This is the only complete biography of Charles Causley even now, nearly 20 years after his death and nearly 10 years after this biography of him was published. As he is one of the greatest Cornish poets, and the best Poet Laureate we never had, the paucity of material seems a shame. Especially given the existence of the Charles Causley Trust. Even the Wikipedia entry for Causley dwells at more length on the poetry competition the CCT runs annually than it does on the man himself.
But this is the biography that we have. And there is much interesting material in it. For instance, I did not know before reading it that Causley wrote many plays throughout his creative life.

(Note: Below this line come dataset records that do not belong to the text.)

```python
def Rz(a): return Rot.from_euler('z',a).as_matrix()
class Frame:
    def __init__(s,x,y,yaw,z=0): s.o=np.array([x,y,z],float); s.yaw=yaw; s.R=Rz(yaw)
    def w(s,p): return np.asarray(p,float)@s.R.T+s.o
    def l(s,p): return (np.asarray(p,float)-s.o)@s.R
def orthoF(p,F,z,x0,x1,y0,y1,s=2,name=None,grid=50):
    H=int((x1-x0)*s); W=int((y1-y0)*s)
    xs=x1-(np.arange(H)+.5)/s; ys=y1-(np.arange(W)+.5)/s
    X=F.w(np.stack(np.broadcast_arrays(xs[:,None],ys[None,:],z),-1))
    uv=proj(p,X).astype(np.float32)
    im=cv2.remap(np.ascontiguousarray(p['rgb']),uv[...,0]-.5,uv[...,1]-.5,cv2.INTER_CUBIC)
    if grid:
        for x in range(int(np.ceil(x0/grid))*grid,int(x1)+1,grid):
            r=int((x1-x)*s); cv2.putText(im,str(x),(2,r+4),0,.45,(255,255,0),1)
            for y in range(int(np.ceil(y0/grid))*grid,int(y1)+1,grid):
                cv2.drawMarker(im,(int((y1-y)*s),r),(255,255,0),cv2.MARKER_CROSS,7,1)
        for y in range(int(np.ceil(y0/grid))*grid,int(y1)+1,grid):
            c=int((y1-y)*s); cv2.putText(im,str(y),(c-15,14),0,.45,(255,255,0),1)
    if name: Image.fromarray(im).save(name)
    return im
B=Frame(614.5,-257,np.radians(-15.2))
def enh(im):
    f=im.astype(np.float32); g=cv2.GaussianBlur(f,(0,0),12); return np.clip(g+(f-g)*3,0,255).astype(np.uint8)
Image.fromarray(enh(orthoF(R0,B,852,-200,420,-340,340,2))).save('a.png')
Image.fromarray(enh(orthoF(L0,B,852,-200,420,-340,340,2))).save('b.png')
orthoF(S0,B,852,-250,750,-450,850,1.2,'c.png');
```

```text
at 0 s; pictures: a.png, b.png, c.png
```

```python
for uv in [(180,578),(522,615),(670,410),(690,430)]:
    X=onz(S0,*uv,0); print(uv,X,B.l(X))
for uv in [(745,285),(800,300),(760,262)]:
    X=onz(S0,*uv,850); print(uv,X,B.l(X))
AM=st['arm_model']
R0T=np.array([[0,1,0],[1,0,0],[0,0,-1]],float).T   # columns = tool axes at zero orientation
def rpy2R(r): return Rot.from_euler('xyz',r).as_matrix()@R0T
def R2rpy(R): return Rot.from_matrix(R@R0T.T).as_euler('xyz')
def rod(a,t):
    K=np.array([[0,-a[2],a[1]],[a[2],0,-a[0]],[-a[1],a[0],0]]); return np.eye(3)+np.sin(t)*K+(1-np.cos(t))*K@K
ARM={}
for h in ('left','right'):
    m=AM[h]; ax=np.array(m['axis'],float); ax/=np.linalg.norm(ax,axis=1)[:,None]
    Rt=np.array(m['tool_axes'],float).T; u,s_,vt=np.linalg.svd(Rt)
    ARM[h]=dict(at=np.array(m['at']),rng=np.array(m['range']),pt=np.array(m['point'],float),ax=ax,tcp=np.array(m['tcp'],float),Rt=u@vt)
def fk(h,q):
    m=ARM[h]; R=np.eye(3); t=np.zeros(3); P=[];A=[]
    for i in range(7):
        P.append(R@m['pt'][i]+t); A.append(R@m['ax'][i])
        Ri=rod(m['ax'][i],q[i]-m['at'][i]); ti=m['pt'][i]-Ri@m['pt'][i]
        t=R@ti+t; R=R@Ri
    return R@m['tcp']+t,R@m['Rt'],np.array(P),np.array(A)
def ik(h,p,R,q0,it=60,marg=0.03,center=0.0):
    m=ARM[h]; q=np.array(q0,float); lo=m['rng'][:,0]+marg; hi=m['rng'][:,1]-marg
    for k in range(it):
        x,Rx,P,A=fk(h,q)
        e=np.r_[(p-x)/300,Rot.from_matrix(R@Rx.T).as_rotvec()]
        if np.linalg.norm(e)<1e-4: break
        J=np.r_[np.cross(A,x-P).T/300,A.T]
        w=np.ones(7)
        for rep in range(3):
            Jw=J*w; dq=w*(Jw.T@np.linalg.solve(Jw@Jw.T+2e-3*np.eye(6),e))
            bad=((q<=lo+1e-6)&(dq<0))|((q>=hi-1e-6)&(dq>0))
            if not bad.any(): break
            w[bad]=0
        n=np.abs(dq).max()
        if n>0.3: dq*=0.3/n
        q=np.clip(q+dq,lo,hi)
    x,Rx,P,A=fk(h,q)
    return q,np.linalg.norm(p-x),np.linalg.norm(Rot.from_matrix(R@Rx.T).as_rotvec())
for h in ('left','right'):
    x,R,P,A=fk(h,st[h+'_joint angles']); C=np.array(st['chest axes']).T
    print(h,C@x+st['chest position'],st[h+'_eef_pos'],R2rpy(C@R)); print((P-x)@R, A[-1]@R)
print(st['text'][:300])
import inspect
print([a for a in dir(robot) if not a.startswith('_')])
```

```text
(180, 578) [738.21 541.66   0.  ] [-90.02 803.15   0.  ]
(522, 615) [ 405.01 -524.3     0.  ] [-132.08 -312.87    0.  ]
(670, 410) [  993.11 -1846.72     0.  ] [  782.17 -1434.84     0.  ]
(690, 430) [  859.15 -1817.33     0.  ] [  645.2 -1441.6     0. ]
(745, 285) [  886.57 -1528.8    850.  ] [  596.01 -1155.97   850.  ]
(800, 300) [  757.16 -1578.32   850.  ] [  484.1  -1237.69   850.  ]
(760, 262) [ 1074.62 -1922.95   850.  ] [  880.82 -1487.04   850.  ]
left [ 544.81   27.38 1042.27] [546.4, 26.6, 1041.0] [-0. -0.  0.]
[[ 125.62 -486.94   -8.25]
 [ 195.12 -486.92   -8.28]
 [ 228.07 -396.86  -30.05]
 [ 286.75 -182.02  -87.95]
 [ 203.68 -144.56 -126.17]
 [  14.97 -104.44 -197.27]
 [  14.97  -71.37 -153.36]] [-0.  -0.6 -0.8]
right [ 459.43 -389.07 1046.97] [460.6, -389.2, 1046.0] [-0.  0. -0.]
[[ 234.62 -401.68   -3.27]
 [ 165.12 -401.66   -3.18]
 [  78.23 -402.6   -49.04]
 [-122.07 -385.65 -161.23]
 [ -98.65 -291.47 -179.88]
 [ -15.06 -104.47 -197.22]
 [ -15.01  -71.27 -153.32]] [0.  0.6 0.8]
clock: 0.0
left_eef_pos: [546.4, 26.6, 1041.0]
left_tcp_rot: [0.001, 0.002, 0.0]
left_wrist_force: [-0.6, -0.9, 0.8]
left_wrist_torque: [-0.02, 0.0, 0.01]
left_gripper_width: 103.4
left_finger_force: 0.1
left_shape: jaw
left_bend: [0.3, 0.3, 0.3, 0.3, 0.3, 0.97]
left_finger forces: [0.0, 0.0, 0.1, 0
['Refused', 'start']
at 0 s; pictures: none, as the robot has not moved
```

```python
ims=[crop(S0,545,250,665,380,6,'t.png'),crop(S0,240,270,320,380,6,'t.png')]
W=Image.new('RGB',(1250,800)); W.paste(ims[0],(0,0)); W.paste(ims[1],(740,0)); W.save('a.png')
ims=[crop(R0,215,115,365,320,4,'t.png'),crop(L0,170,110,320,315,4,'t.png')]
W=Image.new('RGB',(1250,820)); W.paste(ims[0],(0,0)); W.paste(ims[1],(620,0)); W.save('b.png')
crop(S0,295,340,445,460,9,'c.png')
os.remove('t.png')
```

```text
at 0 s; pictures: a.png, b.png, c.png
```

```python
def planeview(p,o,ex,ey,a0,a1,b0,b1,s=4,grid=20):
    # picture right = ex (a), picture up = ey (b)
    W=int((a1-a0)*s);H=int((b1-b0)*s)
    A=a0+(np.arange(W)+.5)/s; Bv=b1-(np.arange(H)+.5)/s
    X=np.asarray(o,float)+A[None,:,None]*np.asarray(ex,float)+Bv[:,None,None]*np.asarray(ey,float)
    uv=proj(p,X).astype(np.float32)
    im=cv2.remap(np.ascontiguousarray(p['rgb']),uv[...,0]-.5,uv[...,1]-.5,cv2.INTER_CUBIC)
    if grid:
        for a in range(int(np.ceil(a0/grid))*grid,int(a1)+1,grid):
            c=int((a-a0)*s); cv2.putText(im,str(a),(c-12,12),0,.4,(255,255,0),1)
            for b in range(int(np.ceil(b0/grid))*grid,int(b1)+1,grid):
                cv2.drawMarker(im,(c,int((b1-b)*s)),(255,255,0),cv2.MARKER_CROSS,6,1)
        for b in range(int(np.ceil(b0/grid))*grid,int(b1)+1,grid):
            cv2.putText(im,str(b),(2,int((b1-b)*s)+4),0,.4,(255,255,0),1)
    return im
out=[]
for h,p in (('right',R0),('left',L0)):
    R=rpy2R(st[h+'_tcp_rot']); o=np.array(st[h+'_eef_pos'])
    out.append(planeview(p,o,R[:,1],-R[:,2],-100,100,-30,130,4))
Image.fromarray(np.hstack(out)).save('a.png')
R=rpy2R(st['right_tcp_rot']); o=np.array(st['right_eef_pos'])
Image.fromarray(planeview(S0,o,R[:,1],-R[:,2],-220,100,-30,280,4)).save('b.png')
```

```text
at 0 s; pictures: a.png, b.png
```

Unfortunately the biography bears the marks of the author having been turned loose in a fresh patch of Causley material and not really sieving it properly. There is no focus, no extrapolation: it is all simply thrown at the reader, sometimes repetitively, especially his war service, for which obviously a lot of rather anodyne letters survive.
The book is a modest 200 pages. We are over half way through it by the time Causley is demobbed from the Royal Navy after the war. At this point he has been tinkering with poetry, but is rather far from being ‘a poet’. So those ensuing 57 years of creativity are stuffed into less than 100 pages. And quite a lot of that is taken up with the author telling us about his atmospheric walks in Causley’s landscape.
There are two or three determined assertions of the never-married Causley’s heterosexuality based on scant evidence. (Patrick Gale has a different take, and I’m with Gale on this.)
And there is very little poetry. Lines, and occasionally stanzas, glossed but nevertheless taken out of context, are all we get. In one case a meagre quotation is given as evidence for Causley having suicidal thoughts when he was living in Peterborough doing his teacher training.
However, as I say, this is the biography we have. It is short, which is often a blessing with biographies, which can run on rather (the Bullock biography of Hitler makes a good doorstop: as a biography it is far from alone in this) and the second half – when Causley begins to write seriously – is often fascinating. The author obviously knew Causley well (although I’m not sure he ever intrudes himself enough into the book to tell the reader how that has come about). Perhaps he knew Causley too well to ask the hard questions.
There is, however, plenty of room for another biography of Causley: one that deals more with the poetry, and shows the reader more of how that came to be.